The next day, the Clinton Herald came out and we were front page news. For the rest of the week, people would visit us at the boat nearly constantly and bring us stories and gifts. We had a chance to visit that improbably hip coffee shop that was called Caffe 392 (the temperature at which coffee beans start to roast, of course). We talked to the enthusiastic proprietor Jay who told us that his wife and co-owner Jenna Sanders had grown up at a nearby small town.
In our interview, Jenna and I talked about growing up with an “all-American childhood,” high-school sports, boating, swimming in the river, what happened to downtown Clinton, Walmart vs. downtown, going to Los Angeles for school and meeting Jay, and coming back to open up the cafe as a taste of cosmopolitan culture in a small town.
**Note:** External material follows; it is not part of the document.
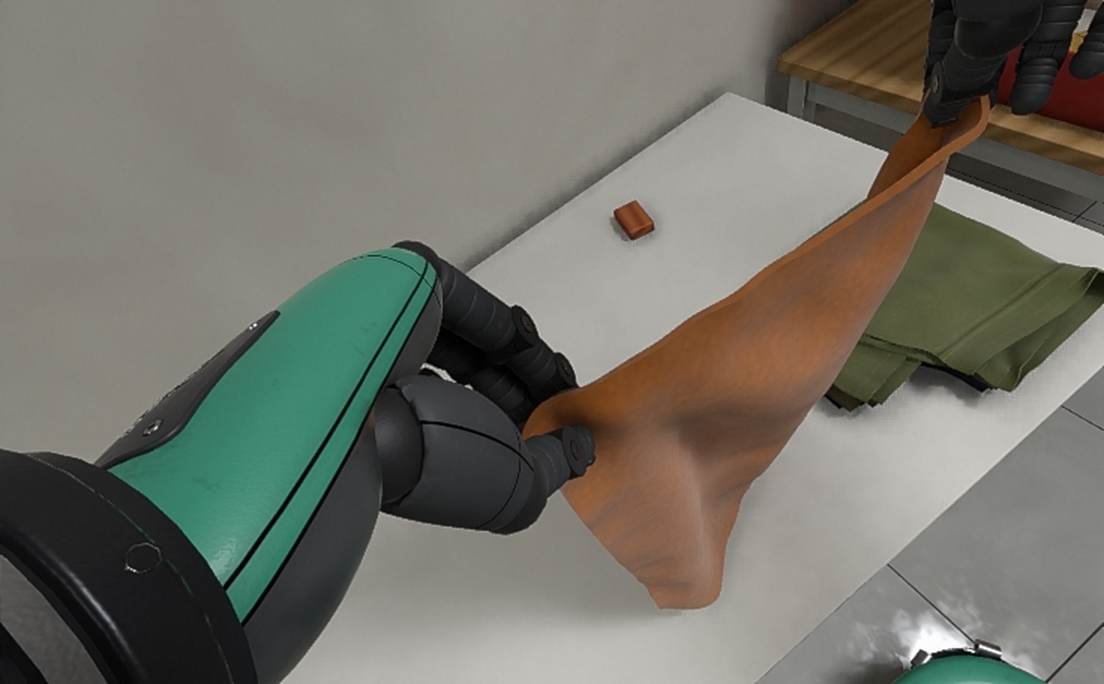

The next afternoon the sky turned from blue and sunny to dark and threatening. A violent wind kicked up and dropped impressive torrents of rain from a dramatic sky. In the middle of this, the front awning came loose and we went out to secure it. I undid one of the mooring lines for a second to free a line under it. The wind blew the shantyboat away from the dock despite my efforts to hold it. The boat and the dock pulled me into the water and the shantyboat went free, held only by one line. It took some time to get me out of the water and the boat back to the dock amid the driving wind and rain.
I did two more interviews the day before I left Clinton. One was with Raymond Kimmer who lived for the time being under the highway bridge. He talked to me about his childhood in Clinton, running his parent’s jewelry store, getting injured a few times, applying for disability, addiction, police harassment in nearby Des Moines, details of homeless life, and camping out first on the islands then under the bridge where the police pretty much leave them alone. He was quick and funny and told great stories.
I also interviewed Gary Mensinger who is both a commercial fisherman and a fisheries biologist. We talked a lot about the state of the river environment, threats to the river and river communities, the tension between farming and river health, invasive and native river species, and Gary’s carefully-expressed feelings about the future.
During the week, I struck up an acquaintance with Olivia, an African-American woman who worked at the marina restaurant who had many interesting things to say about race, economics, and growing up in small town Iowa. I would have liked to interview her, but our schedules never matched up (or she was too shy to talk to me on camera).
Harmony and I convinced Terry Krause to join us for part of the trip as we motored out of Clinton. They took Terry’s small dingy to explore nearby Beaver Island.
In the next few days, we had more opportunities to hang out with Terry and his extended family of marina neighbors. Later when we got further downriver, Terry and Theresa picked us up to take us to the Fulton marina party where we got to see banjo musician Kendra Swanson again.